Elle sortit en courant laissant la porte ouverte derrière elle, et redescendit par l'ascenseur jusque dans l'entrée pleine d'ombres. La fenêtre de la loge de la concierge était ouverte et Jeanne apercevait le large dos de la Noire penché sur quelque tâche obscure. Jeanne s'approcha d'elle et s'éclaircit bruyamment la voix, mais la femme ne broncha pas. Elle fredonnait un air de Verdi qui ressemblait plutôt à un gémissement prolongé.

- Excusez-moi, dit Jeanne, vous vous souvenez de l'homme du numéro quatre ?

Les paroles de Jeanne parurent résonner dans tout l'immeuble, et elle se rappela le premier jour où elle était venue, l'exaspération qu'elle avait éprouvée à s'efforcer d'obtenir une clef. La Noire conservait ses secrets, et elle secoua la tête sans même se retourner.

- Il habite ici depuis plusieurs jours, insista Jeanne.
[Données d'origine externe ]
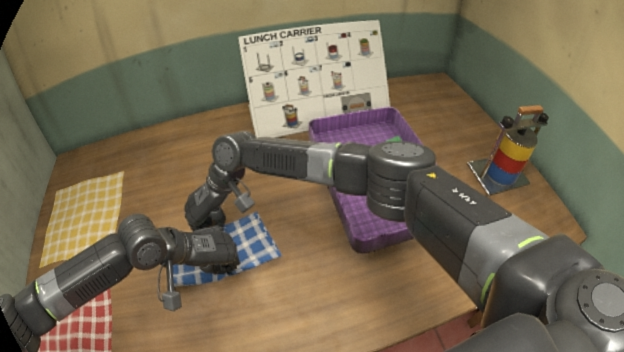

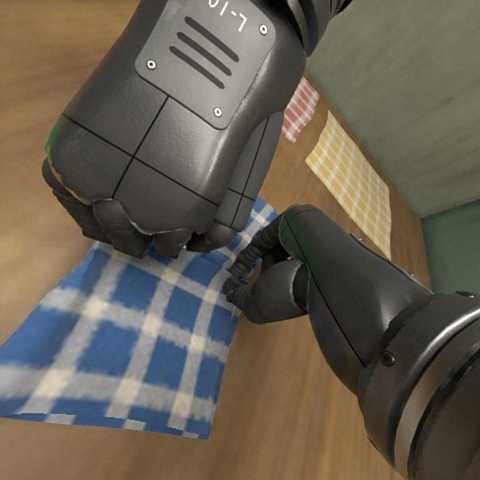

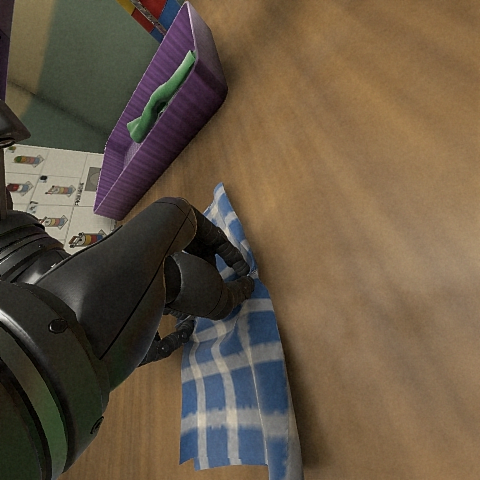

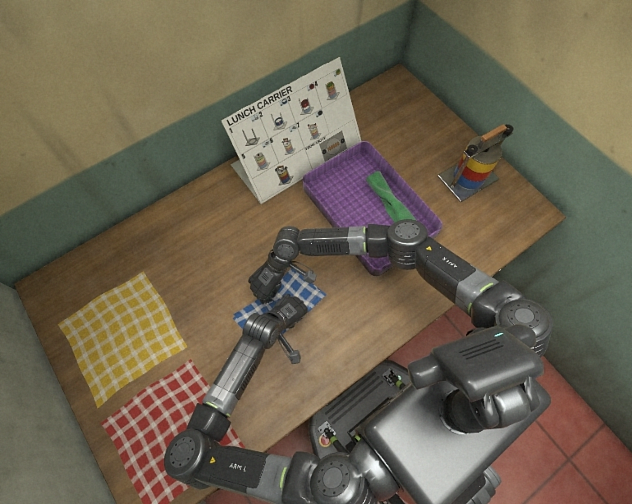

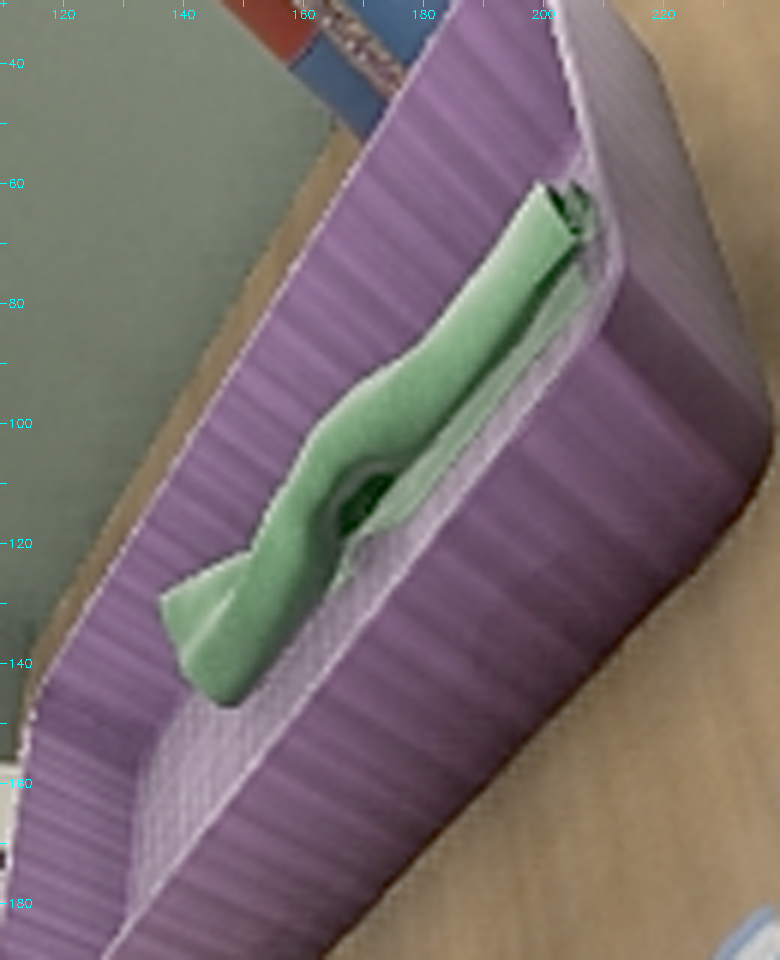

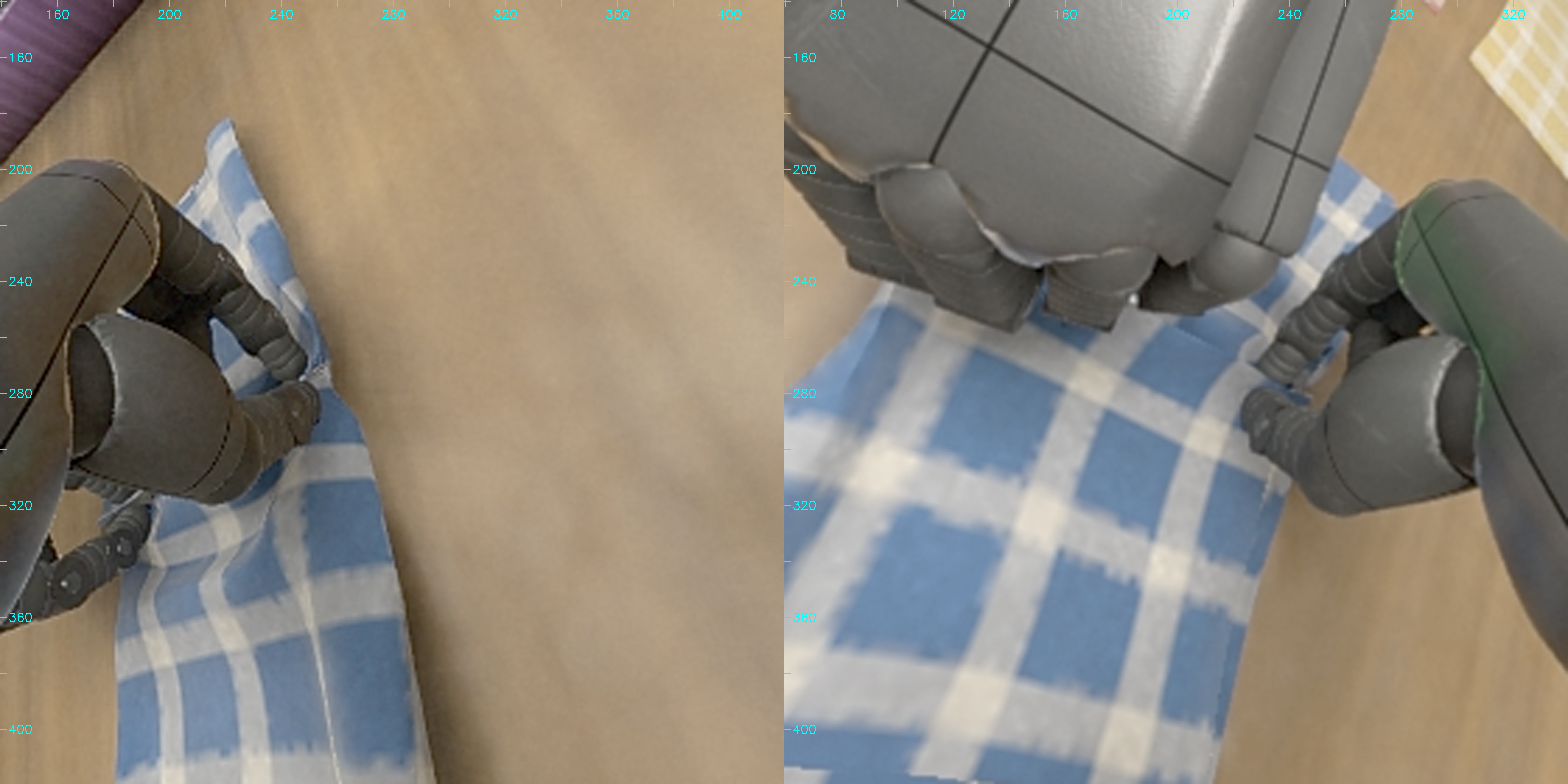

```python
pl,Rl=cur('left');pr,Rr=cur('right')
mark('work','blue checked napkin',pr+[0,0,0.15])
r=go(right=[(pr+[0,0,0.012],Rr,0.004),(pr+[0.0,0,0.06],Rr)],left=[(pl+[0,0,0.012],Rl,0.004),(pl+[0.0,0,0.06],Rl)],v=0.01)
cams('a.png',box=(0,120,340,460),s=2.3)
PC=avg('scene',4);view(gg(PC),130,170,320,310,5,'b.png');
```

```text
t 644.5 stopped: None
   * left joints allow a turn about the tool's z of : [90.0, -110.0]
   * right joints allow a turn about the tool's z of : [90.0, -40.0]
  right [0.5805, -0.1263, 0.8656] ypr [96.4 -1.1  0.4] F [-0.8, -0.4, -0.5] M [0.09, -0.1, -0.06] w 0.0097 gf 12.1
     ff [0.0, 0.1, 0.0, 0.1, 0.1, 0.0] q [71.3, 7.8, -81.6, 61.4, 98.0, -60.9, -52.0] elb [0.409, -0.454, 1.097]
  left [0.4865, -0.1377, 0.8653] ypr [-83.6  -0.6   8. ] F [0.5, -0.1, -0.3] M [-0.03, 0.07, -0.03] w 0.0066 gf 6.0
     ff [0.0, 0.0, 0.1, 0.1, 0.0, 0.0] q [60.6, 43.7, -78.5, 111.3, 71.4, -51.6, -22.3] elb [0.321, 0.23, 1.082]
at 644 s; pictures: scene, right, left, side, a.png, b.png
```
- Je ne connais personne, je vous le dis, fit la femme. Ils louent, ils sous-louent. Le type du numéro quatre, la femme du numéro un. Qu'est-ce que j'en sais, moi ?

Jeanne ne pouvait pas croire que Paul avait déménagé. Elle s'attendait bien à une surprise, mais évidemment pas à celle-là.

- Et les meubles ? dit-elle. Où les a-t-il emportés ? L'appartement est vide.